Albert Einstein College of Medicine, USA
Title: Bone marrow-stem cell therapy for hemophilia A disease
Neelam Yadav has completed her PhD from Industrial Toxicology Research Centre, Lucknow and postdoctoral studies from Stem Cell Biology Laboratory of National Institute of Immunology (NII) New Delhi, India. She is Assistant Professor in Department of Biochemistry, at Dr. R.M.L. Avadh University, Faizabad, India. Dr. Neelam has published many papers in reputed international journals and filed one patent. She is Visiting Scientist in Department of Medicine, Albert Einstein College of Medicine, New York, USA, under Raman Fellowship Programme of University Grant Commission (UGC) New Delhi, Government of India.

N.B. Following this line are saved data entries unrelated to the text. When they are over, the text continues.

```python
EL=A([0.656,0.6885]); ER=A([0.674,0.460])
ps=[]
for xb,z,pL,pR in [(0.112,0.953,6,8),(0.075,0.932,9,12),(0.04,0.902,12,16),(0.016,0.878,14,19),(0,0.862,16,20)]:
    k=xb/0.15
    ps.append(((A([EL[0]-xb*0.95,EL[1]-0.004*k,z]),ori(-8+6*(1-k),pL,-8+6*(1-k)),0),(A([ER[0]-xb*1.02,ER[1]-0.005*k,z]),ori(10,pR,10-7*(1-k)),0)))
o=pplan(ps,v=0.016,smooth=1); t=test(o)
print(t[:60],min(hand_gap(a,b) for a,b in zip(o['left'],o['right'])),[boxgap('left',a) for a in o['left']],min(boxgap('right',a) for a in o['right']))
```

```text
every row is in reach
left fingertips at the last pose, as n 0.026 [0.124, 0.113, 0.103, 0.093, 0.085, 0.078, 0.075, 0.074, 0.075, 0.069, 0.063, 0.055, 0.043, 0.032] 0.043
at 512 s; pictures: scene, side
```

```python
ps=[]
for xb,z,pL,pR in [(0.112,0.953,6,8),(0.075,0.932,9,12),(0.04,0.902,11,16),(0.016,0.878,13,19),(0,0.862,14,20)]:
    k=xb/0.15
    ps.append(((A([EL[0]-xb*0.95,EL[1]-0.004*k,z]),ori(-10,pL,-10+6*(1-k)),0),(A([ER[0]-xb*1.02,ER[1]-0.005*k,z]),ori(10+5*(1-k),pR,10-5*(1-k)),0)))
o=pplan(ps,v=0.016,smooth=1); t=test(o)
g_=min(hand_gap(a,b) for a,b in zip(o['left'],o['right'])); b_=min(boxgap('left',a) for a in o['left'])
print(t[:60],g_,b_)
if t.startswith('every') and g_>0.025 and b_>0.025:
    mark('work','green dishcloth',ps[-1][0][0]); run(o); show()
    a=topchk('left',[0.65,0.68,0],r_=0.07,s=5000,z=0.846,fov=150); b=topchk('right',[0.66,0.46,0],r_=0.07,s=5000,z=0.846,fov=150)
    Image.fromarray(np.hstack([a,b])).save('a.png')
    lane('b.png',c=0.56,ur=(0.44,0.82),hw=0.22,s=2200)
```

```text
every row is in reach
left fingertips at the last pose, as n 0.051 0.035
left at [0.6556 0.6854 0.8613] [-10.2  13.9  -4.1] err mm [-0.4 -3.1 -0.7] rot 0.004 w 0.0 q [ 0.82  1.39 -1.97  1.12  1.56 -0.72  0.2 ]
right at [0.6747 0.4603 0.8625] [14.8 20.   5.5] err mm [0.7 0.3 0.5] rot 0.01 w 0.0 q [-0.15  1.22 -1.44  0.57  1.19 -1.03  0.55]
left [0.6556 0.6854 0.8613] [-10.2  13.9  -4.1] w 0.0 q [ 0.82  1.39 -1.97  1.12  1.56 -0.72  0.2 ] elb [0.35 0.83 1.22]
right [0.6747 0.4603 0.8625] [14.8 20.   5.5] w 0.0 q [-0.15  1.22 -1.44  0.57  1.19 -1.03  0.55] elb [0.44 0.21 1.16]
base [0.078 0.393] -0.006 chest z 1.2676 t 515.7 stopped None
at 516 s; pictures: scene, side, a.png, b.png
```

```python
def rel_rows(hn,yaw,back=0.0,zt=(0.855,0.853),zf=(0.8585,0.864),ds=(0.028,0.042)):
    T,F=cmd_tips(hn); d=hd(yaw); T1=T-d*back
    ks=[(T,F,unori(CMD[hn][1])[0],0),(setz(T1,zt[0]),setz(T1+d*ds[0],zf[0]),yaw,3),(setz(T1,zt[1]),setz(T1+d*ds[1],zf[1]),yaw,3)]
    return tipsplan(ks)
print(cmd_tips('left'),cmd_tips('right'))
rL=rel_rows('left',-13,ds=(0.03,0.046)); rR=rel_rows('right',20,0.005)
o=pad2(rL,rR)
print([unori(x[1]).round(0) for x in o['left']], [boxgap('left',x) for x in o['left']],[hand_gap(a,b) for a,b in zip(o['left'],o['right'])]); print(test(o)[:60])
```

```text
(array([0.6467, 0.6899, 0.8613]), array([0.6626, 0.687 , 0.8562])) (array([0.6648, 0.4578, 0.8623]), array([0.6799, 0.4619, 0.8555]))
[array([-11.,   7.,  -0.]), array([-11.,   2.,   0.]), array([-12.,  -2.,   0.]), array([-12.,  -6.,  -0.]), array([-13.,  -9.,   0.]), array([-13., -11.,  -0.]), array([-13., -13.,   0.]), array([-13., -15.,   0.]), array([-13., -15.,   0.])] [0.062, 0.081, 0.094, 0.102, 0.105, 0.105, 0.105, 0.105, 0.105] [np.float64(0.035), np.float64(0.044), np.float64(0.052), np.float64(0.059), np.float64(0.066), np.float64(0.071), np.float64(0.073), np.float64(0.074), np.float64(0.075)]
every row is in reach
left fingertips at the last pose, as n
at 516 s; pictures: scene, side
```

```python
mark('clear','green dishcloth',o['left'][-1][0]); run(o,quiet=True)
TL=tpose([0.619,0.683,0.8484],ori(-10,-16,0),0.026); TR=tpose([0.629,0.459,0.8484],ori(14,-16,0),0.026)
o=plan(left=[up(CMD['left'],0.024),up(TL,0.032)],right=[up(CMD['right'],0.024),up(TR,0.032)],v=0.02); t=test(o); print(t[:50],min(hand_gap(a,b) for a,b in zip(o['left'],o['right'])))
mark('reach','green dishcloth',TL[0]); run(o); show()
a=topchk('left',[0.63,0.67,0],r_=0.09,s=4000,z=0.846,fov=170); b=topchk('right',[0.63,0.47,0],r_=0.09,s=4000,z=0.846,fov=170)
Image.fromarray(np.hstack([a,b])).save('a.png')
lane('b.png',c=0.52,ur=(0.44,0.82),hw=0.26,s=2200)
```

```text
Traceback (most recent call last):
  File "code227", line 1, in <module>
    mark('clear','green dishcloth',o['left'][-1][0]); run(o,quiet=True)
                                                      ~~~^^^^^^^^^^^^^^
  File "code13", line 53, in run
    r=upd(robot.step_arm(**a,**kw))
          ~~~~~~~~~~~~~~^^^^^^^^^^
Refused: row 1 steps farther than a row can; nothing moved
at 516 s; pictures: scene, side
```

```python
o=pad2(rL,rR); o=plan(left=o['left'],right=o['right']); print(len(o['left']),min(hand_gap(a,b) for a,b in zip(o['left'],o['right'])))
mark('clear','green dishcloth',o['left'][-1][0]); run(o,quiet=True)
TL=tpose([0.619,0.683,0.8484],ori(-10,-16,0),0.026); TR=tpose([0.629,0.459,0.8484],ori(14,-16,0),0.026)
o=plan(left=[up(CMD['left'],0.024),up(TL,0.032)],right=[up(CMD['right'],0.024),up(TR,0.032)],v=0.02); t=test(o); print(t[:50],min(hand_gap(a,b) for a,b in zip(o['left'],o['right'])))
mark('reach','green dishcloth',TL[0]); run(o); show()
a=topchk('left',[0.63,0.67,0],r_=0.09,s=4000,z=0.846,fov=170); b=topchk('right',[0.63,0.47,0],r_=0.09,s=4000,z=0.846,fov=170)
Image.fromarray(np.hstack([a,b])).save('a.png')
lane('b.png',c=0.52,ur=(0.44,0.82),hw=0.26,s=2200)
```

Hemophilia A (HA) is caused by mutations within the Factor VIII (FVIII) gene, which leads to depleted protein production and inefficient blood clotting. The incidence of HA is 1 in 5,000 males, constituting about 80% of all hemophilia cases, and manifests in mild to severe disease, depending on the relative expression of functional FVIII. Current therapies include fixes-dose FVIII prophylaxis, factor VIII replacement therapies, and most recently, gene therapy. Several attempts at gene therapy have failed for various reasons-including immune rejection. Liver is the primary site of FVIII synthesis; however, the specific cell types responsible for its synthesis remain controversial. Several reports have demonstrated the capacity of bone marrow stem cells (BMSCs) to transdifferentiate in to hepatocytes and liver sinusoidal endothelial cells (LSECs). These finding created enormous interest because they uncovered a new property of BMCs and opened the possibility that these cells could be used in the treatment of liver injury and acute or chronic liver failure. We propose that the severity of the bleeding disorder could be ameliorated by partial replacement of mutated liver cells by healthy cells in HA mice. Our study showed that BM-derived hepatocytes and endothelial cells can synthesize FVIII in liver and correct bleeding phenotype in HA mice. Thus, BM- stem cell therapy is potential alternative approach to managing HA.